In your situation, the LSP was be made to compensate you for surrendering your right to take legal action to seek compensation for the loss of the regular payments from the Insurer. It is viewed as being consideration received for the disposal of your right to seek compensation. You disposed of your right to seek compensation when you entered into a Deed of Release. This triggered CGT event C2 under section 104-25 of the ITAA 1997.
Accordingly, the LSP that you received from the Insurer is assessable under section 6-10 of the ITAA 1997.
CGT discount method
Under section 115-100 of the ITAA 1997, an individual is entitled to discount the capital gain made as a result of a CGT event by 50 percent provided:
- You're an individual
- The CGT event happens after 21 September 1999 and
- The CGT asset was acquired at least 12 months before the CGT event happening.

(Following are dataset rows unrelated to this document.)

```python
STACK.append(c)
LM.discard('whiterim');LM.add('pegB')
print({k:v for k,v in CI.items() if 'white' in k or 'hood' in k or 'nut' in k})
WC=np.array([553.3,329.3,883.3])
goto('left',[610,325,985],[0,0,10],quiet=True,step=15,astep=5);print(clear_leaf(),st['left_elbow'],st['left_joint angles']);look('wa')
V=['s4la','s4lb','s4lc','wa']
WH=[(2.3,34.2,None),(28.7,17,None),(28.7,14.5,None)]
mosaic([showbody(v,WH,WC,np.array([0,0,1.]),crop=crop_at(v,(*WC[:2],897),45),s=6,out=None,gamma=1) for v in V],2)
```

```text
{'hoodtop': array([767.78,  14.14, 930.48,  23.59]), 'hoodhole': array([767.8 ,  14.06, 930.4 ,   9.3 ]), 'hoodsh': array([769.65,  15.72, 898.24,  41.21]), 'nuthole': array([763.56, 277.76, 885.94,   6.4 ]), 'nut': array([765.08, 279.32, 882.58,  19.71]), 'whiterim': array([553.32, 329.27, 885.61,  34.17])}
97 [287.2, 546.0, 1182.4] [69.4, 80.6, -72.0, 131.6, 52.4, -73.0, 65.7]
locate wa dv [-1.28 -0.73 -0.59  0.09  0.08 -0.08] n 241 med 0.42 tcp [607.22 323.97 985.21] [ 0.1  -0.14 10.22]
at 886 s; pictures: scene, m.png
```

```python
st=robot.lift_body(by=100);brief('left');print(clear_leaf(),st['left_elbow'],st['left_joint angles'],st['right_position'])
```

In your situation, the Insurer ceased paying you the regular payments and you signed the Deed of Release. As your right to take action arose more than 12 months before you received the LSP, a 50 percent discount will apply to reduce your capital gain.
To calculate your net capital gain using this method you subtract the cost base from the capital proceeds, deduct any other capital losses, if you have a positive result reduce this by 50%.
You can find additional information about the discount method of calculating your CGT at www.ato.gov.au and enter quick code QC 17159 into search.